Teniendo como tenemos tiempo para fabular y para pensar, nuestra imaginación se desborda como un rabo de nube que barre las malas ideas que deambulan por el trastero de nuestra memoria. Y mientras escucho el diario hablado, leo las noticias y veo el telediario, me dejo asustar un día tras otro como un niño sobrecogido por una película de miedo.
Sospecho una ciudad aterida, mirando oculta tras los visillos, con el corazón encogido por la incertidumbre de una realidad distópica en la que cada cual tiene monstruos particulares que sacar a pasear con el perro dentro del perímetro establecido de doscientos metros alrededor del domicilio.
Hay quien se siente a salvo tras el escudo de una juventud protectora, mientras observa cómo mueren todos aquellos que padecieron la penúltima cuarentena. Aquella duró cuarenta años, y no los cuarenta días y cuarenta noches que durará esta. Aquella incluía hambre y cartillas de racionamiento, y esta supermercados bien aprovisionados.

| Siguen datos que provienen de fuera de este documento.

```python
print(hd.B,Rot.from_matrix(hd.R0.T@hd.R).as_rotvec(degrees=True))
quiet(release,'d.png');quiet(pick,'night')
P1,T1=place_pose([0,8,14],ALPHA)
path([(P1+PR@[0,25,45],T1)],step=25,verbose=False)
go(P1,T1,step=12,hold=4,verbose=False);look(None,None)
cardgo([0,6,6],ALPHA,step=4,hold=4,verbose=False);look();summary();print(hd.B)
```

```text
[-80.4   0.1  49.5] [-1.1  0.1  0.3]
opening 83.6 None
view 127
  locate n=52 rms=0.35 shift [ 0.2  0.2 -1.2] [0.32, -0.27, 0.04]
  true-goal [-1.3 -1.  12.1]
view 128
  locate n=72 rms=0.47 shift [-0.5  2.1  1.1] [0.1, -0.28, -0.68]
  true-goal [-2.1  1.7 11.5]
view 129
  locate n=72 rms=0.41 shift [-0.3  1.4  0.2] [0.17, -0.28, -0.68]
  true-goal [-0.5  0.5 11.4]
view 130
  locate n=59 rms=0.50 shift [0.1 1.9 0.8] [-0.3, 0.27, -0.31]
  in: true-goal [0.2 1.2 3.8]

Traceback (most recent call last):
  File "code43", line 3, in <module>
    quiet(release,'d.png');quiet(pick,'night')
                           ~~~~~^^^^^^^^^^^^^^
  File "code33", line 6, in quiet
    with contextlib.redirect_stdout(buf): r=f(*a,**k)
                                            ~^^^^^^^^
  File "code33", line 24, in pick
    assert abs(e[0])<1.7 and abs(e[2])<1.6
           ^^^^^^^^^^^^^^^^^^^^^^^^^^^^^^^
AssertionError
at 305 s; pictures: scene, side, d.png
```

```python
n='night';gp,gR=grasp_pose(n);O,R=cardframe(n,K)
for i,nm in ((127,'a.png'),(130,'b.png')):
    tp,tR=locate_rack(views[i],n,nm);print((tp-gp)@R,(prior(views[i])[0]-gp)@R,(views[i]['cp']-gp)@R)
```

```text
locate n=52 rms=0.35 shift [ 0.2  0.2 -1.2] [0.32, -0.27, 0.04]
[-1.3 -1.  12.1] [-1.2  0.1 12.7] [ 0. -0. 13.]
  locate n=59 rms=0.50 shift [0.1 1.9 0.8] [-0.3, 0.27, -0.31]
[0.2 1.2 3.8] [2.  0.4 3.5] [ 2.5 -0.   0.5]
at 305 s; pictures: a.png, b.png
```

Recuerdo el primer día de cuarentena en que un ejército de consumidores arrasaba con toneladas de papel higiénico y chucherías de las estanterías de los supermercados. Mientras, una cajera desolada gritaba frente a su registradora harta de facturar fiambres, bolsas de patatas fritas y galletas a centenares: -¡Dios mío! ¡Vais a morir de colesterol y no de coronavirus, cabrones!
Me pregunto qué provoca estas reacciones tan primarias e irracionales que hacen que este rebaño resulte tan voluble y asequible para todo tipo de predicadores de odio, profetas de revanchismo y propagadores de bulos interesados. Hora va siendo ya de orillar a este tropel de presuntos expertos y opinadores tóxicos que, a menudo incapaces de gestionar sus propias vidas, pretenden enseñar a médicos, epidemiólogos y profesionales cómo hacer su trabajo y a nosotros, de paso, cómo enhebrar nuestras vidas.
Es hora de reparar en que el miedo es el mejor caldo de cultivo contra la libertad. Y que la mejor vacuna contra él, no les quepa duda, es la información. La verdad pura y dura. Así como respetamos la cuarentena para no dejar entrar al virus en nuestras vidas, debemos extremar las precauciones para que tampoco entre en nuestros domicilios otro igualmente peligroso: el de la desinformación. El primero mata. El segundo pretende manipular a la gente y trufar la convivencia de temor y sometimiento.
Igual que aquel eslogan reivindicativo clásico reclamaba 'la tierra para el que la trabaja', la libertad y la democracia, el derecho a la información, son cuestiones que no brotan por generación espontánea. La democracia no se sestea, se surfea. No se construye convivencia tumbado en una 'chaisse longue', sino desde ese equilibrio inestable del que cabalga una ola con su tabla. Son precisos elementos como la voluntad, la tensión, el equilibrio y el riesgo si me apuran, para mantener una estabilidad ciertamente inestable.
El problema que nos desborda en estos días es que, tras una siesta interminable, nos hemos levantado una buena mañana tratando de surfear un tsunami. Y el reto nos parece insuperable cuando no lo es. La convivencia es un conjunto de pautas que requieren de práctica diaria y su ADN son la ciudadanía y el derecho. Su aprendizaje, como el amor, necesita de tiempo, dedicación y tenacidad. También de cariños y afectos como la crianza. Y de disciplina, por qué no, como cualquier aventura épica, como es la propia vida.
Nada es trivial. Y a la hora de interpretar el mundo y nuestra existencia debemos huir de quienes brindan soluciones sencillas e incluso frívolas a problemas realmente complejos. No son horas de acudir a profetas del desastre ni a mariachis del apocalipsis. Son tiempos, más bien, de construir ciudadanía y de construirla sobre valores y sin miedo. Y este de la cuarentena resulta un magnífico momento para una reflexión al respecto. ¿No les parece?